The last surviving tanks approached from opposite sides, hoping to box him in. Xavier slid under the first cannon blast, sprinted up the smoking hull, and shot the driver through the viewing slit. The tank swerved and smashed into the second one. He jumped off as they exploded behind him.
A soft chime appeared in his vision.
[00:30 REMAINING]
The battlefield was dying down. Only a few pockets of survivors were left, most of them wounded, exhausted, or too shocked by the destruction to know what to do next. Xavier stepped over a pile of debris, breathing steadily as he made his way toward the half-burnt and destroyed seat of an exploded tank in the center of the ruined valley.
Distantly, the cinematic sequence had already begun loading.
Xavier sat on the seat like a king without any ceremony. The light climbed around him, forming a pillar that swallowed the battlefield’s smoke. The sirens faded. The gunfire softened. The world blurred out.
And then the mode ended.
The instant he returned to the lobby, the world outside Starfall Arena erupted. Social media flooded with clips of him fighting Shade, blowing up jets, and walking through a million-man army like a storm with legs.
The devs launched an emergency livestream, insisting that nothing was scripted and no one had altered the event to favor him.
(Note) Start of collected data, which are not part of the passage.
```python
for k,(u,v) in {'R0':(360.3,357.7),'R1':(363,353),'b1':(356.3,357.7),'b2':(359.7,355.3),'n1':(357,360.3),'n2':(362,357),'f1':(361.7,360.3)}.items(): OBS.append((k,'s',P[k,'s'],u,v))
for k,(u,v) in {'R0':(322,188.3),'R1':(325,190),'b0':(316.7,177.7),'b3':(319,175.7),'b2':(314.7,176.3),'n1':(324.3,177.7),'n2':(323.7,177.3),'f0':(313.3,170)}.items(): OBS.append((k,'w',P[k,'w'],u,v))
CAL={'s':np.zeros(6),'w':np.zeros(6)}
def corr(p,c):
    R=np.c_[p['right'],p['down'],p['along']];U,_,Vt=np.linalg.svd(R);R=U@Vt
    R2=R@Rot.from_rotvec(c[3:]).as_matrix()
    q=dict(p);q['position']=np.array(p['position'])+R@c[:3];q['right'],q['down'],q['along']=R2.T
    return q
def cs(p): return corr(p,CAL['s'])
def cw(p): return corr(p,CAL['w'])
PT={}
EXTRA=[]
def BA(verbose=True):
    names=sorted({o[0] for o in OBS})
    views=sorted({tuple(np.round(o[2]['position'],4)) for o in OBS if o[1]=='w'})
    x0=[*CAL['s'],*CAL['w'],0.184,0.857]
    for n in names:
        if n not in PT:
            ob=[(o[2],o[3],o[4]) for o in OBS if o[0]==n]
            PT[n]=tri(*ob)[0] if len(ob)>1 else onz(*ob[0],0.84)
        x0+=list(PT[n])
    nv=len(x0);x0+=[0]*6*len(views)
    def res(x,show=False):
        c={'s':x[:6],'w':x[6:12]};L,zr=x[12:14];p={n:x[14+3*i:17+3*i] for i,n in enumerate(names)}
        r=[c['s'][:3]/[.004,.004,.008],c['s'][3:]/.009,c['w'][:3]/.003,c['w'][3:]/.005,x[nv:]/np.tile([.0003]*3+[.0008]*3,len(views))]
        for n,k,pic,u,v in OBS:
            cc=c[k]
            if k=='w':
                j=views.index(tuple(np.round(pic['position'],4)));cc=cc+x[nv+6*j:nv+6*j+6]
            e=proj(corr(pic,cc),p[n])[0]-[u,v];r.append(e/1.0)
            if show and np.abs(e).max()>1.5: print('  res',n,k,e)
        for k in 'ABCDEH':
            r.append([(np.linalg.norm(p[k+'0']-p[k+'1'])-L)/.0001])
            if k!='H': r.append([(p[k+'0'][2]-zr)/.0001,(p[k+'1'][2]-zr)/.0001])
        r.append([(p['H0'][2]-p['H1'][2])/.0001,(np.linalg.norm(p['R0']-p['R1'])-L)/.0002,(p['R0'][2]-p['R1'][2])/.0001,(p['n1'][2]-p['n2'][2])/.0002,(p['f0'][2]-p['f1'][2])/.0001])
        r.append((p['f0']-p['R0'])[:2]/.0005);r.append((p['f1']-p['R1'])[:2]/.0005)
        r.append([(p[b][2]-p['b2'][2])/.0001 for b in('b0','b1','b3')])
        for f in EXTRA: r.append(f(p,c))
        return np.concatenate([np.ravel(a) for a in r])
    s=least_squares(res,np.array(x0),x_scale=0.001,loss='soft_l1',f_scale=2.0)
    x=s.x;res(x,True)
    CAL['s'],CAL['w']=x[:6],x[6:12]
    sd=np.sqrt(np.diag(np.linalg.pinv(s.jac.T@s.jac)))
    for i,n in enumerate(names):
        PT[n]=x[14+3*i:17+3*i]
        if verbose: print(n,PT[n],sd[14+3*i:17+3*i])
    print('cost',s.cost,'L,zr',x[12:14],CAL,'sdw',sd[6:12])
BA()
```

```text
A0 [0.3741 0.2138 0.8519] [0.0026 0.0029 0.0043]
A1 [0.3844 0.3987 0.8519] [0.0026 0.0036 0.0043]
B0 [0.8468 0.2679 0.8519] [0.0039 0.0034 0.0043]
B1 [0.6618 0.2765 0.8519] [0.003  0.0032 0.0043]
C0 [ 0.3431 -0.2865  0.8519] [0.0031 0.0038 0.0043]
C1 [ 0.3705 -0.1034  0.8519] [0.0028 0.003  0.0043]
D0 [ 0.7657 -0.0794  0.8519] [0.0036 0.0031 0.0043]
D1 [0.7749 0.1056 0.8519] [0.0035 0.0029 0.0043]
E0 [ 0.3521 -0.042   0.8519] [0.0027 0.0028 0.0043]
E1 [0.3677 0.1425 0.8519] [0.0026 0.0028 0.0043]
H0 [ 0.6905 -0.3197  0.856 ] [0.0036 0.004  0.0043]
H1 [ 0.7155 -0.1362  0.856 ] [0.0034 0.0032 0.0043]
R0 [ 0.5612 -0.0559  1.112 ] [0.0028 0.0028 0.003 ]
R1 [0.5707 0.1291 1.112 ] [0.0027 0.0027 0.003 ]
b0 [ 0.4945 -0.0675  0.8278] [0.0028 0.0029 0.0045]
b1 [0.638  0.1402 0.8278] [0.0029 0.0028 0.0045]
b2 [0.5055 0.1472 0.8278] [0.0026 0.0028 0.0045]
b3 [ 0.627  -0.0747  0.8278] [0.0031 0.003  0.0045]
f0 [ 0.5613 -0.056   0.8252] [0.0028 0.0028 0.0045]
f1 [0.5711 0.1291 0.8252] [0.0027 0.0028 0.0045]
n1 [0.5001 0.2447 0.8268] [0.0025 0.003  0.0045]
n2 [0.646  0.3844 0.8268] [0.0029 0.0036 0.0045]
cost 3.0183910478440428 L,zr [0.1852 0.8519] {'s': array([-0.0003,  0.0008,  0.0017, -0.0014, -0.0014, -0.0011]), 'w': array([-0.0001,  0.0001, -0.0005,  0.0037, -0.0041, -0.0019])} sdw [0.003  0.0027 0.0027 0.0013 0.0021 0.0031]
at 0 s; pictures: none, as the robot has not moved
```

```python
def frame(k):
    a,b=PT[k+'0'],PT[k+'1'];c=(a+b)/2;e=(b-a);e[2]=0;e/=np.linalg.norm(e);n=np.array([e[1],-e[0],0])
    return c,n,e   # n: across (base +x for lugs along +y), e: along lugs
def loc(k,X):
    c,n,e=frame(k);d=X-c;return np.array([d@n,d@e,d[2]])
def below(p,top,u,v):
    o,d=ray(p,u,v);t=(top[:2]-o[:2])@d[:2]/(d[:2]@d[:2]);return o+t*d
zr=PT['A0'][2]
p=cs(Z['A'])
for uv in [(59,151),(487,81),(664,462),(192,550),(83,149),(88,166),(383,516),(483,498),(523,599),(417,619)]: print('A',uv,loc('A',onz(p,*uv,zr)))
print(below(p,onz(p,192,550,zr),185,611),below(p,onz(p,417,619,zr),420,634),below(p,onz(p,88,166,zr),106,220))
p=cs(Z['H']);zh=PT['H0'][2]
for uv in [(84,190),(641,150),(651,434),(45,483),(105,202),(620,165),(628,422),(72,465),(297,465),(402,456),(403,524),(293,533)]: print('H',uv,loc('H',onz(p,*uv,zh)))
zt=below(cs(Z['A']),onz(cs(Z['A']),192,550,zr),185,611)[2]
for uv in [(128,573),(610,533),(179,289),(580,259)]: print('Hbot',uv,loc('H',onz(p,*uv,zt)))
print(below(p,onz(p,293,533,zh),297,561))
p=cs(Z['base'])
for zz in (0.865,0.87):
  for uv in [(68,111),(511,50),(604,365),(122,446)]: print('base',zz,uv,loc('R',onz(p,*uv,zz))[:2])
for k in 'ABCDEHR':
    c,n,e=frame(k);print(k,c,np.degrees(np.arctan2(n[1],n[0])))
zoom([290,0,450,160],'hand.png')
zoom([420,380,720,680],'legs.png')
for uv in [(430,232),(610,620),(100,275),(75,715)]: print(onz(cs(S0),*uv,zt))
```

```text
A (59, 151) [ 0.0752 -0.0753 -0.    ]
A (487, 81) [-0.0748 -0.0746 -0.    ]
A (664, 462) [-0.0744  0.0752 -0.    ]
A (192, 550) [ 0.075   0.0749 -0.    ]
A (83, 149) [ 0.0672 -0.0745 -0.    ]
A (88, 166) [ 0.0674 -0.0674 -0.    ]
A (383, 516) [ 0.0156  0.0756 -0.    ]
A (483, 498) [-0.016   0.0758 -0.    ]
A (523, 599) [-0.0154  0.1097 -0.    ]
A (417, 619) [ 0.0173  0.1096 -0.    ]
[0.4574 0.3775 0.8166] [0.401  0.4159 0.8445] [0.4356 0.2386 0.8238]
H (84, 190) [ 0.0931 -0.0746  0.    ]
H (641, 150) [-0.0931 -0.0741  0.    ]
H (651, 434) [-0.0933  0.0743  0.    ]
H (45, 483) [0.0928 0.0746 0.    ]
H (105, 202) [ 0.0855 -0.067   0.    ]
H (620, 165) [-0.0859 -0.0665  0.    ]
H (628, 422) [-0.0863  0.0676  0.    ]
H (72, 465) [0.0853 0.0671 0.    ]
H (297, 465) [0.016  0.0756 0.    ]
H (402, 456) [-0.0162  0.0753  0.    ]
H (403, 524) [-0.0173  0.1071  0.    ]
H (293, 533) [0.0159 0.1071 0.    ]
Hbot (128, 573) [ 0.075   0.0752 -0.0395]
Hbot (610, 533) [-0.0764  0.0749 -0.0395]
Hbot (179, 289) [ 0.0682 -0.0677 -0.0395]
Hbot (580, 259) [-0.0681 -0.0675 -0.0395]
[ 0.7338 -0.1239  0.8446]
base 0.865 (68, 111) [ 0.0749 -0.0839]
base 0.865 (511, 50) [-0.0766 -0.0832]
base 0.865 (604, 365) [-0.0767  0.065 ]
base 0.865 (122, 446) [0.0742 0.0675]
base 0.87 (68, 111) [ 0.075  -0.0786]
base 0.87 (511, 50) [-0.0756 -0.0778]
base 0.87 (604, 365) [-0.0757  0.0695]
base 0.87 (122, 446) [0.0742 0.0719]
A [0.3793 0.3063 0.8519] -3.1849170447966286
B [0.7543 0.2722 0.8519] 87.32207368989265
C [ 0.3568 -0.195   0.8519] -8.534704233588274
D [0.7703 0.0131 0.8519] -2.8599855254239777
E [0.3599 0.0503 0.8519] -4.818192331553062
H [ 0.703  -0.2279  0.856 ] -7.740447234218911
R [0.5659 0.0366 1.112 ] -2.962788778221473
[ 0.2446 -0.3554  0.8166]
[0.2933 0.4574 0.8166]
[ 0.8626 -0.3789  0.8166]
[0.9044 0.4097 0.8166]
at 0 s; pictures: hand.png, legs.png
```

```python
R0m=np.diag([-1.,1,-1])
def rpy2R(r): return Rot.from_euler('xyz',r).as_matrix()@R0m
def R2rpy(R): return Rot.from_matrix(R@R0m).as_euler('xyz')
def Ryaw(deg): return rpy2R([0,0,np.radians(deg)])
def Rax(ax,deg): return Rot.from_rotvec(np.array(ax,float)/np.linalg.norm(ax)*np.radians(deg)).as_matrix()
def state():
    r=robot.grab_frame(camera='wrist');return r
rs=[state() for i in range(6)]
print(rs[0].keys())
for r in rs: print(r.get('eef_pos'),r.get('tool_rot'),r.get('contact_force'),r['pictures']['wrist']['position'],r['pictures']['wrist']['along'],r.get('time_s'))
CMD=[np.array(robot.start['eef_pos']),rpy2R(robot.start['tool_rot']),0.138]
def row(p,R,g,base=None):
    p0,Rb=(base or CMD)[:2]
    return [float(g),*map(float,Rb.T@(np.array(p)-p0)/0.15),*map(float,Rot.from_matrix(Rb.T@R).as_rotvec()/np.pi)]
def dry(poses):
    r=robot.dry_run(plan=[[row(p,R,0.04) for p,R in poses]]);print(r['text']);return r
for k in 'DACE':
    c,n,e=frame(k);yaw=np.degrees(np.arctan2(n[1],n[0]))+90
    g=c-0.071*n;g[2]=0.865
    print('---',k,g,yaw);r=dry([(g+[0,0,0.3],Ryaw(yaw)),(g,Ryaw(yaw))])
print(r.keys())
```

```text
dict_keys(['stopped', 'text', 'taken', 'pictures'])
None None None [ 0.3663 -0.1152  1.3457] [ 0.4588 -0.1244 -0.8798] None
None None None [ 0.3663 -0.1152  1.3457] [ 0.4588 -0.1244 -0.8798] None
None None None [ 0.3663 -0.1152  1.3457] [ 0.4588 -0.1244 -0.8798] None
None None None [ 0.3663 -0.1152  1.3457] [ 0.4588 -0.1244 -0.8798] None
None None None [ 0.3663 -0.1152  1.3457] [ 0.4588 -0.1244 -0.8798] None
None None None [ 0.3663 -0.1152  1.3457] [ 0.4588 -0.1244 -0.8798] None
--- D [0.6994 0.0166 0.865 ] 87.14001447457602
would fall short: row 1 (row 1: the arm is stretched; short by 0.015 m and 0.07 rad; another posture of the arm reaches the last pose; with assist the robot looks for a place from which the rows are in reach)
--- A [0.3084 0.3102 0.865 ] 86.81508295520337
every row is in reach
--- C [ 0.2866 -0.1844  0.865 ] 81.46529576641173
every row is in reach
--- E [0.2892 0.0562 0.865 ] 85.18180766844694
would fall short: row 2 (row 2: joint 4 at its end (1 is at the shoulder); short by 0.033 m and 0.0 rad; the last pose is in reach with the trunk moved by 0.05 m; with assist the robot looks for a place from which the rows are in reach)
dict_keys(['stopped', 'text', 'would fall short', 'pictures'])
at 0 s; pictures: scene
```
They denied every allegation in the chat while clearly holding back laughter because the chaos was too perfect to pretend otherwise.
Even players who hated him had to admit it — they had never seen anything like that.
Xavier logged out of the VR rig, stretched his neck, and checked his messages. They were overflowing. Fans. Guilds. Even the devs had sent him a private request asking if he’d join a future tournament as a "special NPC boss."
But he ignored all of it for the moment.
He just leaned back, smirked faintly, and muttered, "Not bad."